Commission: process for 2017 Legislative Assembly Election has started

The Electoral Affairs Commission for the Legislative Assembly Election and the Commission Against Corruption jointly hold a public briefing session on the election process and the Legislative Assembly Election Law.

The process for the 2017 Legislative Assembly Election has started and interested individuals may form respective nomination committees for the purpose of contesting directly-elected Legislative Assembly seats.

The Chairman of the Electoral Affairs Commission for the Legislative Assembly Election, Mr Tong Hio Fong, made the observations on Tuesday (18 April) during a public meeting about the election process and about the updated Legislative Assembly Election Law. The session, jointly held by the Electoral Affairs Commission and the Commission Against Corruption (CCAC), was attended by 210 people.

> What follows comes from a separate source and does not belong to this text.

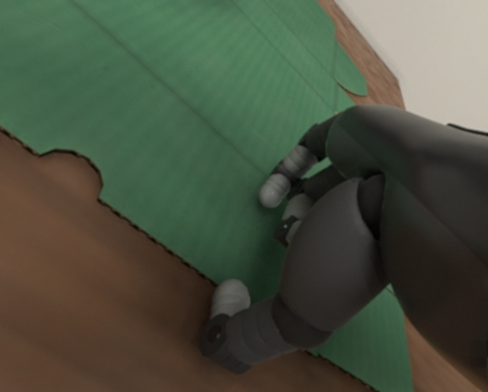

Mr Tong urged the public to continue to support the Electoral Affairs Commission’s work, in order to ensure the 2017 Legislative Assembly Election was conducted in a fair and just manner, free of corruption.

The Electoral Affairs Commission is to step up efforts to boost community participation in the poll, in particular encouraging voters to exercise their voting rights and duties on election day, which is 17 September.

The Commissioner Against Corruption, Mr Cheong Weng Chon, said his organisation would launch a series of promotional campaigns to let candidates, campaigning teams and voters gain a better understanding of the regulations and law relating to the Legislative Assembly Election. Moreover, the CCAC is to strengthen its liaison with candidates and their campaigning teams regarding the limits of the law; what behaviour might amount to corruption; and what other actions might risk violating the law.

The updated Legislative Assembly Election Law had strengthened anti-corruption oversight of the poll, with the aim of ensuring a clean election. The law enforcement authorities would – subject to the power bestowed on them by law – be steadfast and spare no effort in fighting against any election-related corruption, said Mr Cheong.

According to the law, the definition of electoral corruption covers: any attempts to influence voters’ intentions in exchange for benefits; and any attempt to influence voters’ intentions by violence, deception or coercion, said the CCAC’s Assistant Commissioner, Mr Lam Chi Long, in comments during Tuesday’s session.

The public meeting also briefed attendees on the election process for direct elections and for indirect ones, including the formulation of nomination committees; the documents that must be submitted; and the respective submission deadlines for such documents.